The Leveraged ETF Hullaballoo

There is a groundswell of controversy about Leveraged ETFs and inverse ETFs these days, and for good reason. These products are generally poorly understood by investors and are usually intended to be held for periods of a single trading day. That’s because they tend to deviate substantially from - and underperform relative to - their benchmarks over intermediate and longer periods of time by design
 

Consequently, under most real world scenarios, these ETFs might not meet the objectives of long term buy and hold investors looking to magnify the returns of an index over periods of time longer than a few days or weeks. 
 

Let me explain why.
 

What’s all the fuss about?
 

Leveraged ETFs are designed to multiply the return of an underlying index. For example, you might buy a 2X leveraged ETF based on the S&P 500. When the S&P 500 goes up 1% in one day, the ETF is designed to go up by approximately 2%. Similarly, if the S&P 500 drops by 1%, the ETF's value typically falls about 2%.
 

Inverse ETFs (sometimes called "ultra short" funds) are similar to Leveraged ETFs, but multiply returns in the opposite direction. A 2X inverse ETF based on the S&P 500 would target a rise of 2% if the S&P 500 dropped 1% in a day. Conversely, if the S&P 500 goes up 1% in a day, the ETF would decline 2%.
 

On the surface, these sound like perfectly straightforward products suitable for someone looking to take a directional bet on the market at higher leverage. But there is a giant caveat. You'll notice that we repeatedly say "in a day." That's because most Leveraged and Inverse ETFs have the objective of achieving their return multiple on a daily basis only. Once the trading day is over, they "reset," which means they don't try to multiply the returns you see over longer periods of time. This means that the value of these ETFs can (and usually do) diverge from the value of the underlying asset. 
 

Let me say that again, the value of leveraged ETFs deviate from their indexes for periods greater than a couple days by design.
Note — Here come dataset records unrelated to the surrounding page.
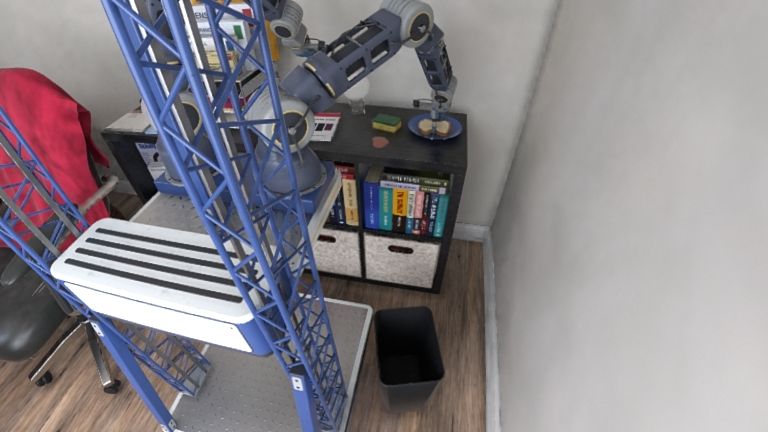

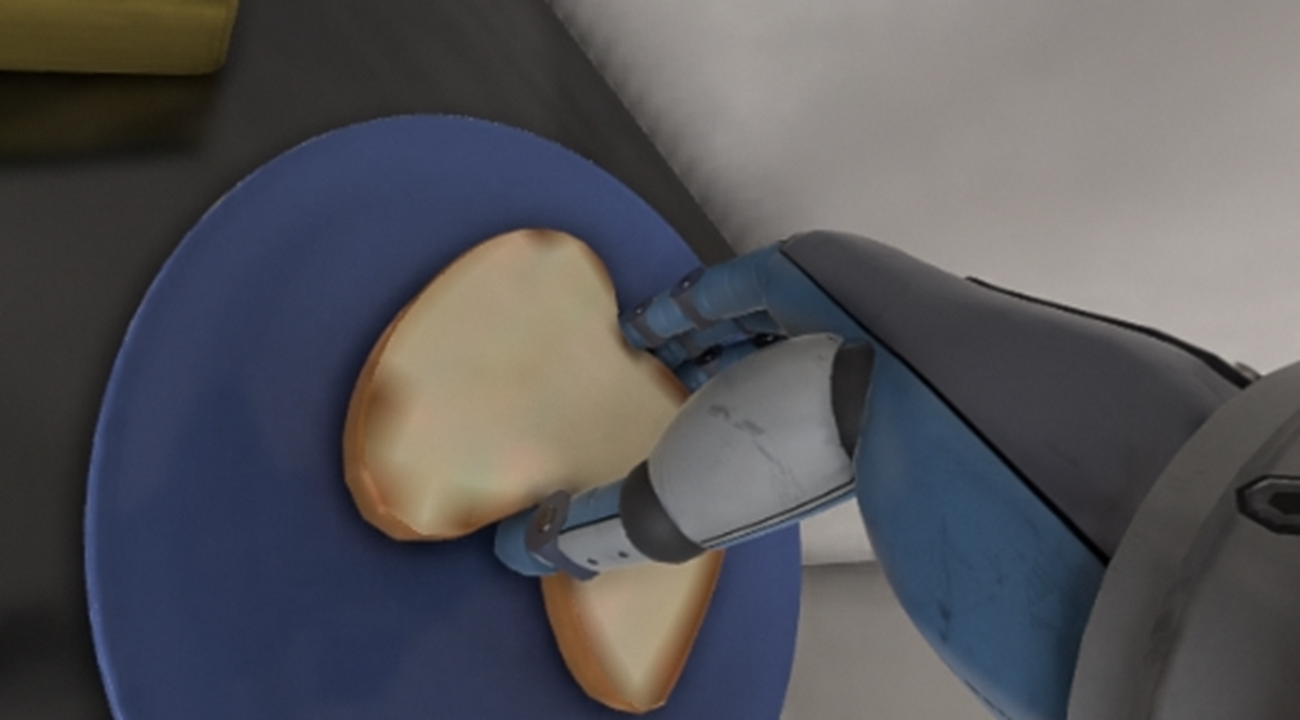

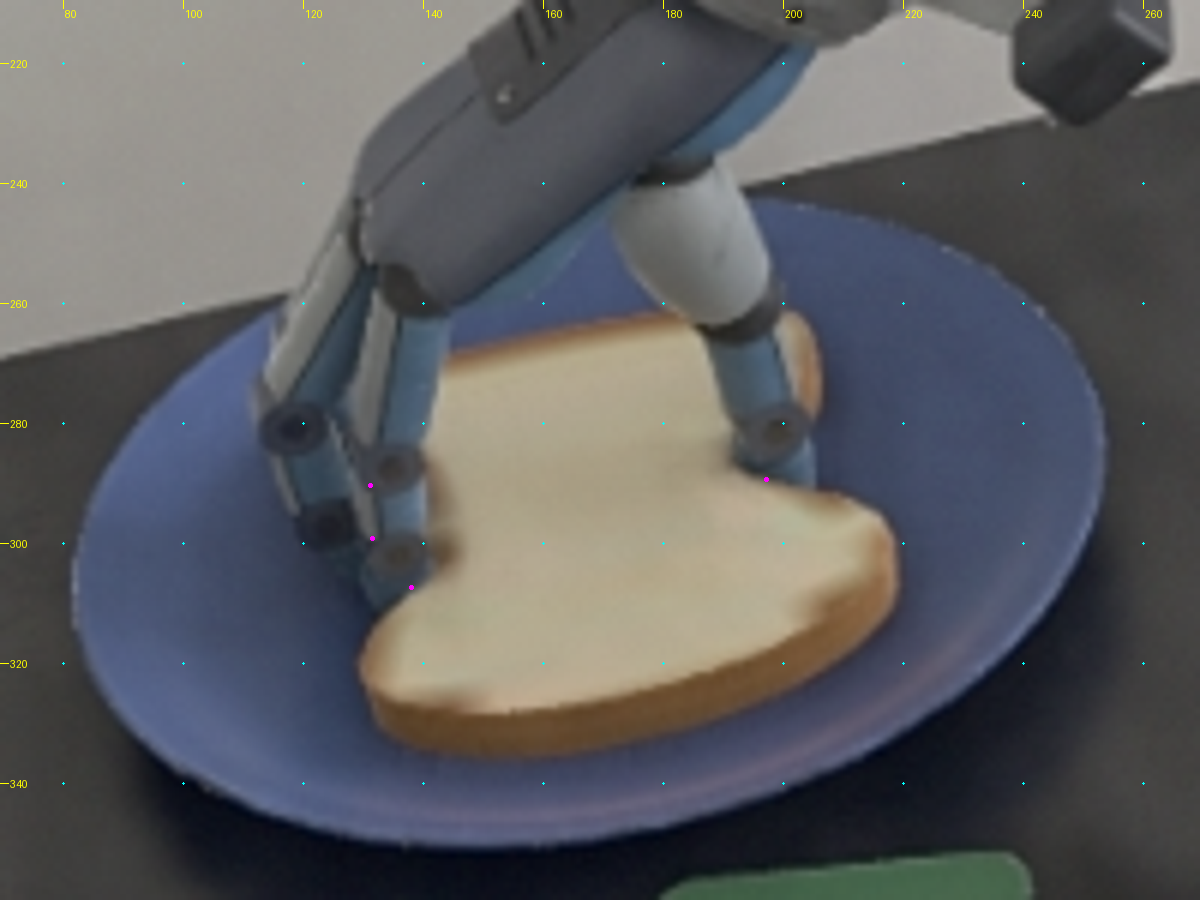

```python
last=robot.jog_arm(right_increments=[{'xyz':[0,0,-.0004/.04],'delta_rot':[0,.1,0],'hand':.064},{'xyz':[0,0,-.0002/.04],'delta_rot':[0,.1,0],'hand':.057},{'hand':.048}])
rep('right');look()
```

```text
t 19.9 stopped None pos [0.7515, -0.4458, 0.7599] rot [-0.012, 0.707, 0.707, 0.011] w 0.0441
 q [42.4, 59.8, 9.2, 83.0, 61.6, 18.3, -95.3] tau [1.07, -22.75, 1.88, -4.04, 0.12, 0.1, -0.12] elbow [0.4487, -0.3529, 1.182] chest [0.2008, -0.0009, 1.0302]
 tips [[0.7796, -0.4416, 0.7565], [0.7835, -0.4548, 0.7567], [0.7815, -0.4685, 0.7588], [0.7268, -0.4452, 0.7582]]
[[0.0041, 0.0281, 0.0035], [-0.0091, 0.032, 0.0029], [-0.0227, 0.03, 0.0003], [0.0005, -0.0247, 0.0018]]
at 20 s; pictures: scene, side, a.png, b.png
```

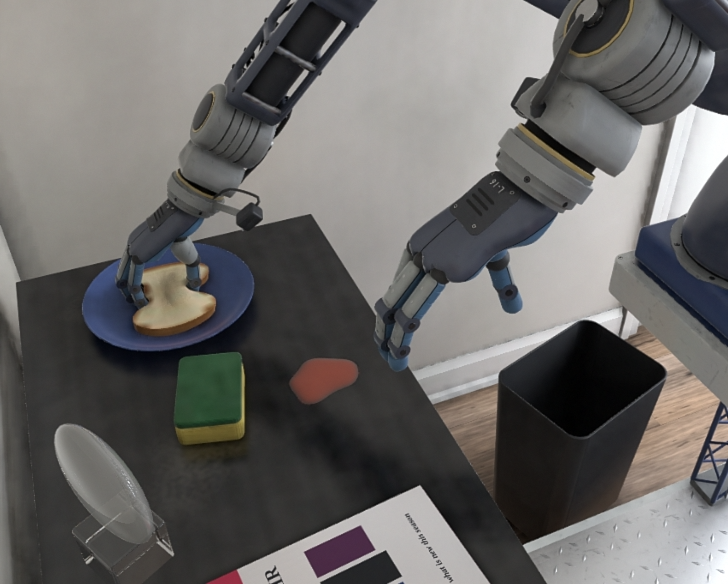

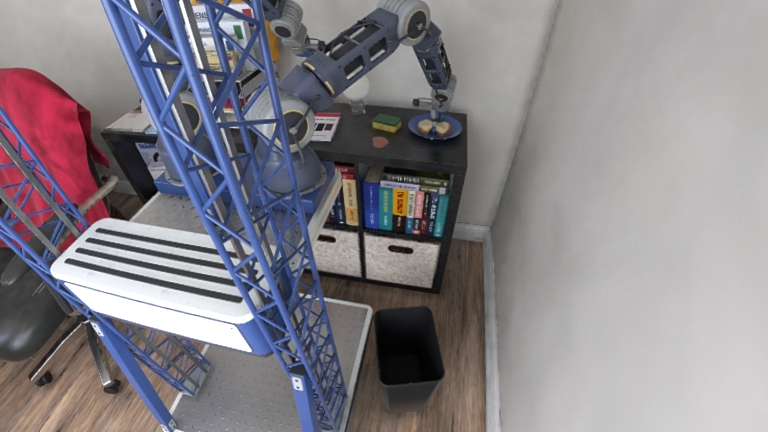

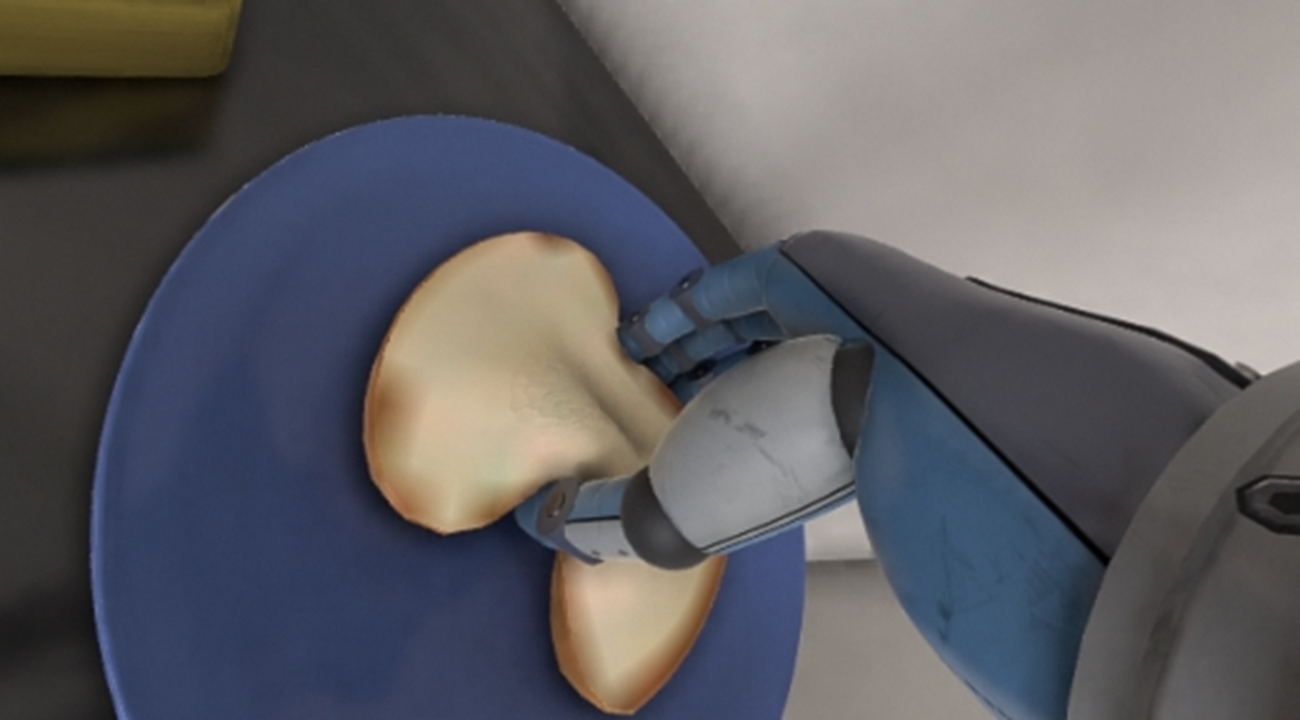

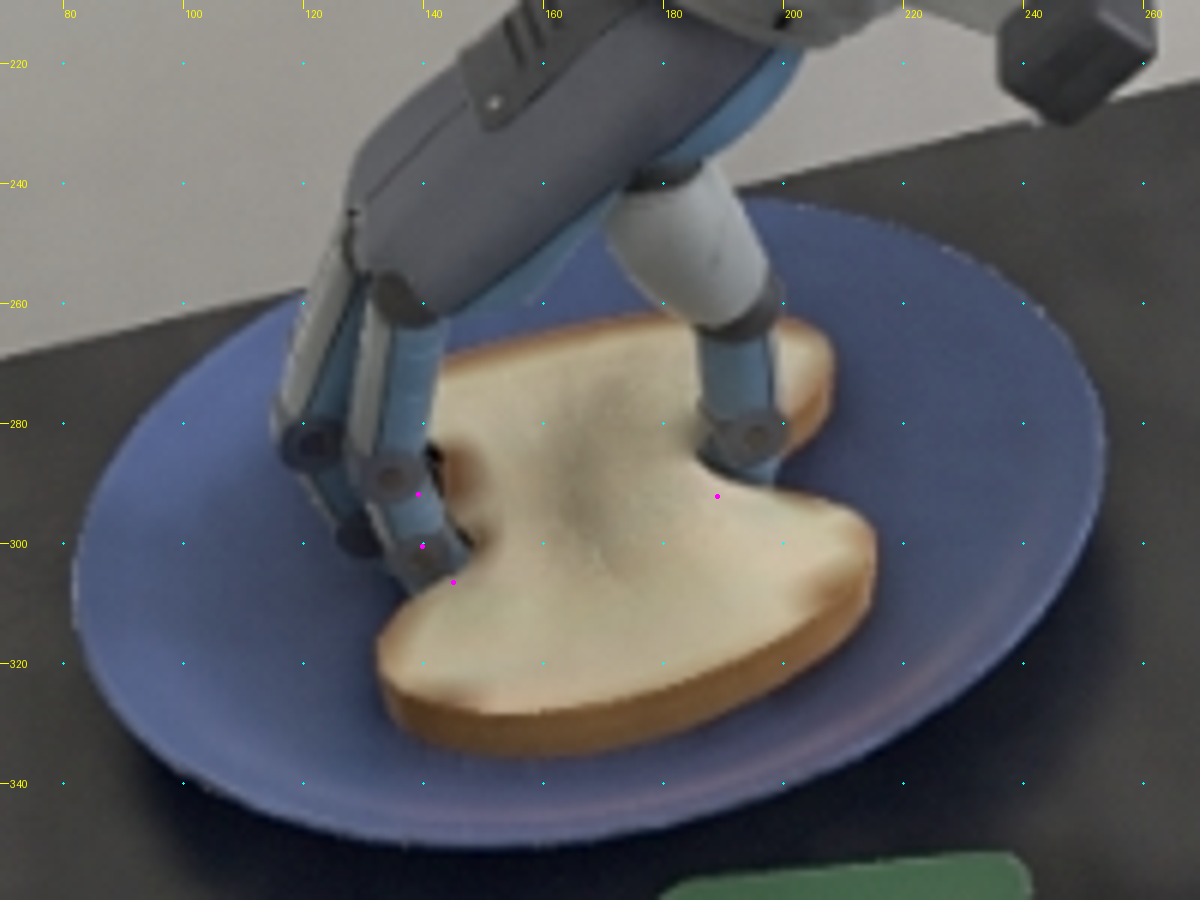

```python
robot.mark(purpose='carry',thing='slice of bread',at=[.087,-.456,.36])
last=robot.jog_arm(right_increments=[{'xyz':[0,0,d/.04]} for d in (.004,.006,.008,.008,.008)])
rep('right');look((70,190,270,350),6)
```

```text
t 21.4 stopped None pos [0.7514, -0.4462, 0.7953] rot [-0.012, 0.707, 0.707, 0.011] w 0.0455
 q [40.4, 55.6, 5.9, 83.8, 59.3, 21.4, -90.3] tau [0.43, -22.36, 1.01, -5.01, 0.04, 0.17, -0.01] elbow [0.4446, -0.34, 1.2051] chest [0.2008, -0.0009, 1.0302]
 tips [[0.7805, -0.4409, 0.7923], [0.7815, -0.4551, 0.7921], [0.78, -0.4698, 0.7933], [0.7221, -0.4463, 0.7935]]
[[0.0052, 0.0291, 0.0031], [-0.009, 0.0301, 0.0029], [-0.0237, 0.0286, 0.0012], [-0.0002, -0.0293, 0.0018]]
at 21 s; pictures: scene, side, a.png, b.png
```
These deviations can be very substantial, particularly in periods of high volatility. And this has caught a number of investors and advisory brokerages by surprise.
 

Why leveraged ETFs do not mirror their benchmarks longer term
 

The SEC and FINRA have issued a joint advisory notice about Leveraged and Inverse ETFs. Here’s their explanation of why the divergences happen:
 

…let’s say that on Day 1, an index starts with a value of 100 and a leveraged ETF that seeks to double the return of the index starts at $100. If the index drops by 10 points on Day 1, it has a 10 percent loss and a resulting value of 90. Assuming it achieved its stated objective, the leveraged ETF would therefore drop 20 percent on that day and have an ending value of $80. On Day 2, if the index rises 10 percent, the index value increases to 99. For the ETF, its value for Day 2 would rise by 20 percent, which means the ETF would have a value of $96. On both days, the leveraged ETF did exactly what it was supposed to do – it produced daily returns that were two times the daily index returns. But let’s look at the results over the 2 day period: the index lost 1 percent (it fell from 100 to 99) while the 2x leveraged ETF lost 4 percent (it fell from $100 to $96). That means that over the two day period, the ETF's negative returns were 4 times as much as the two-day return of the index instead of 2 times the return.
 

That’s right, in this example, the index ends up down 1% after 2 days and the “2x” leveraged ETF ends up down 4% by design!
 

Alternatives to leveraged ETFs
 

While Leveraged and Inverse ETFs may be useful for day traders with a high tolerance for risk, there are other methods for investors seeking to take leveraged directional positions for weeks, months or years.
 

For example, if you’re looking to increase your leverage over a longer period of time, trading a regular index ETF on margin is a possible alternative, depending on your assets, appetite for risk, and other factors. Index options are another alternative, but these tend to be very risky as well, and options are not suitable for all investors*.
 

Now, Zecco / Zecco Trading are not in the business of making specific recommendations. So if you’re set on holding a leveraged ETF longer term, that’s your prerogative. Just make sure you understand the risks.
 

So now we'd like to open it to you. What do you think? Are Leveraged and Inverse ETFs "portfolio killers"? Should they be banned? Do you love them? Do you trade them? 
 

Options involve risk and are not suitable for all investors. Prior to buying or selling an option, a person should read and understand the Characteristics and Risks of Standardized Options. Hard copies of this document may be obtained by either clicking the link above or contacting Zecco Trading at customerservice@zeccotrading.com. For more information you may also contact the Options Clearing Corporation at One North Wacker Dr., Suite 500 Chicago, IL 60606 (1-800-678-4667).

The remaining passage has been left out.